Bettmann via Getty Images

He was also an adviser to Arizona Sen. Barry Goldwater’s 1964 presidential campaign, at a time when “in academic circles, admitting to Goldwater leanings” was “close to wearing the scarlet letter,” according to the contemporary Wall Street Journal (cited in Angus Burgin’s The Great Persuasion). Goldwater sewed up the Republican Party’s nomination by uniting delegations from the South and the West against megarich Northern Republican Nelson Rockefeller. The campaign was almost entirely about racial politics ― specifically, the 1964 Civil Rights Act. Rockefeller, a financial supporter of Martin Luther King Jr., wanted Republicans to get behind the new law. Goldwater, who had voted against it, represented a bloc of Republicans who, according to conservative columnist Robert Novak, “want[ed] to unmistakably establish the Party of Lincoln as the white man’s party.”

Friedman insisted that the Civil Rights Act and other federal maneuvers to end segregation would backfire. The path to black liberation, he insisted, was a firm commitment to laissez-faire, free-market economics. Racism, according to Friedman, was a competitive disadvantage. Firms would miss out on the best talent by discriminating against black workers, and white customers who refused to shop alongside black customers would miss out on lower prices. In time, the market would administer racial harmony more efficiently than the federal government could.

He believed the same was true in education, where Friedman called for the government to provide families with school vouchers, which they could spend to purchase a spot for their children at a school of their choice, public or private. The resulting competition in the market for education would empower black America better and faster than integrating schools by busing in kids from different neighborhoods.

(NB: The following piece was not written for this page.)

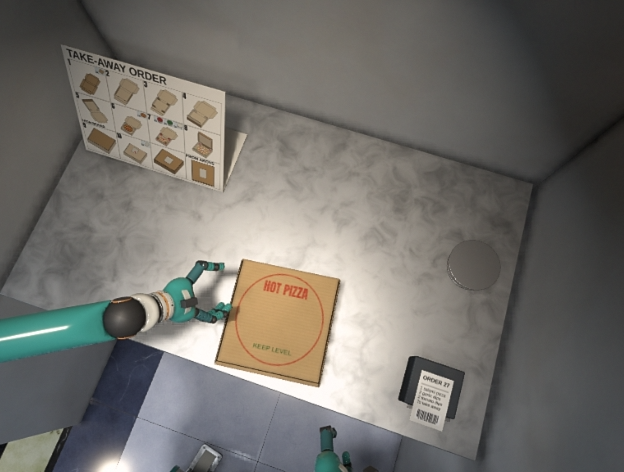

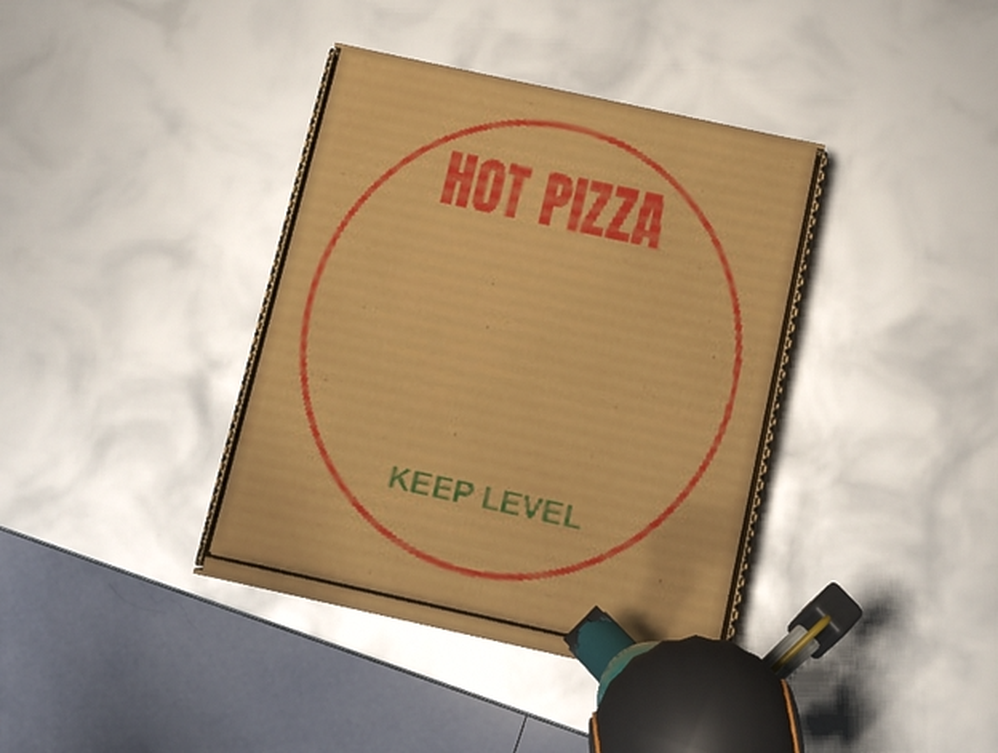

Of course, rank-and-file Republicans who pulled the lever for Goldwater in 1964 thought Friedman was totally wrong about all of this. They didn’t oppose Brown v. Board of Education and the Civil Rights Act because they believed these landmarks would prevent integration. They liked Goldwater because they thought he would defend the Jim Crow social order. Friedman’s classical liberalism just gave elite conservatives an excuse to ally with the nation’s most belligerent racists ― something to say at a cocktail party to establish a bit of rhetorical distance between themselves and the rabble.

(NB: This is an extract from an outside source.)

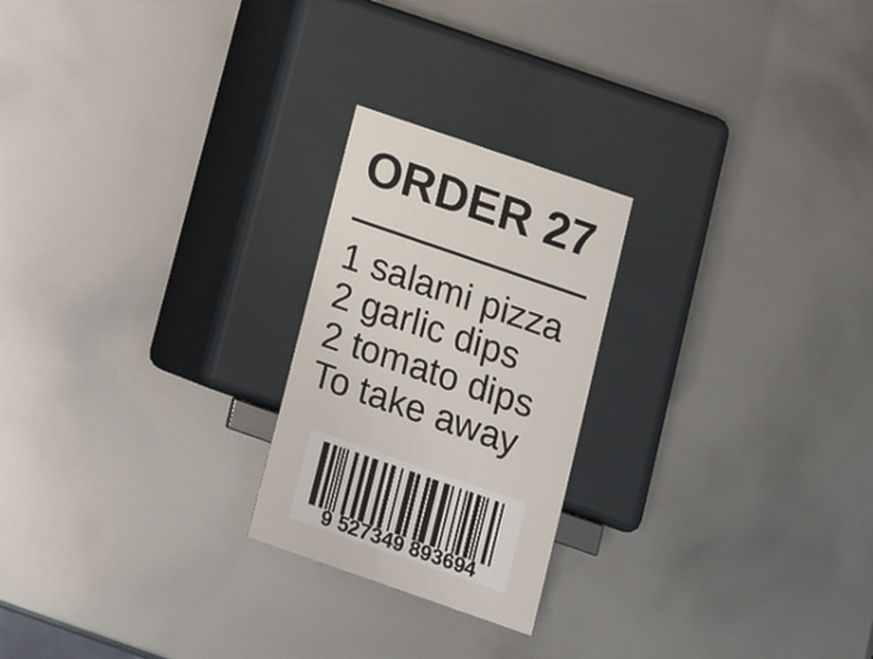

So, Paul Ryan may well be the purest classical liberal in today’s revival, despite his relatively recent conversion. After spending his entire career touting his “conservative” credentials, Ryan announced a few weeks before the 2016 election: “I really call myself a classical liberal more than a conservative.” As the top Republican in the House, Ryan often bemoans Trump’s coarseness, while dutifully supporting almost every single Trump policy initiative.

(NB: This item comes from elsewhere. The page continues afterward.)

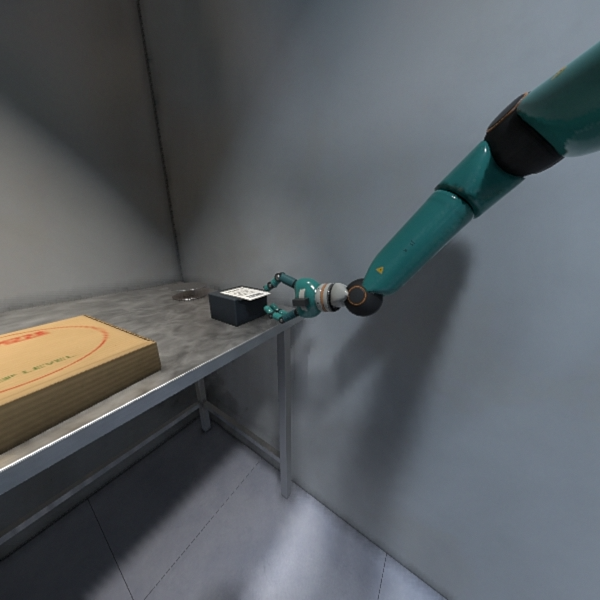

Never-Trumpers like Weiss use similar rhetorical maneuvers when they discuss policy (though many, including Weiss, prefer to write about famous conservatives).

“It kills me that Trump and the Republican Party are turning Israel, which should be a progressive issue, into a right-wing one,” Weiss told HBO’s Bill Maher in May. Weiss doesn’t support the Trump administration’s decision to move the U.S. embassy in Israel to Jerusalem because she is a conservative. Don’t confuse her with a common Trumper when she dismisses the deaths of more than 50 Palestinian protesters from Israeli sniper bullets. And certainly don’t suggest, as Reason magazine’s Nick Gillespie recently did, that the "Intellectual Dark Web" that Weiss has been lionizing is really just a team of people who “totally agree … that Islam is a religion of hate.”

On the contrary, Weiss is a classical liberal. She doesn’t listen to classic rock, you see. She only listens to vinyl.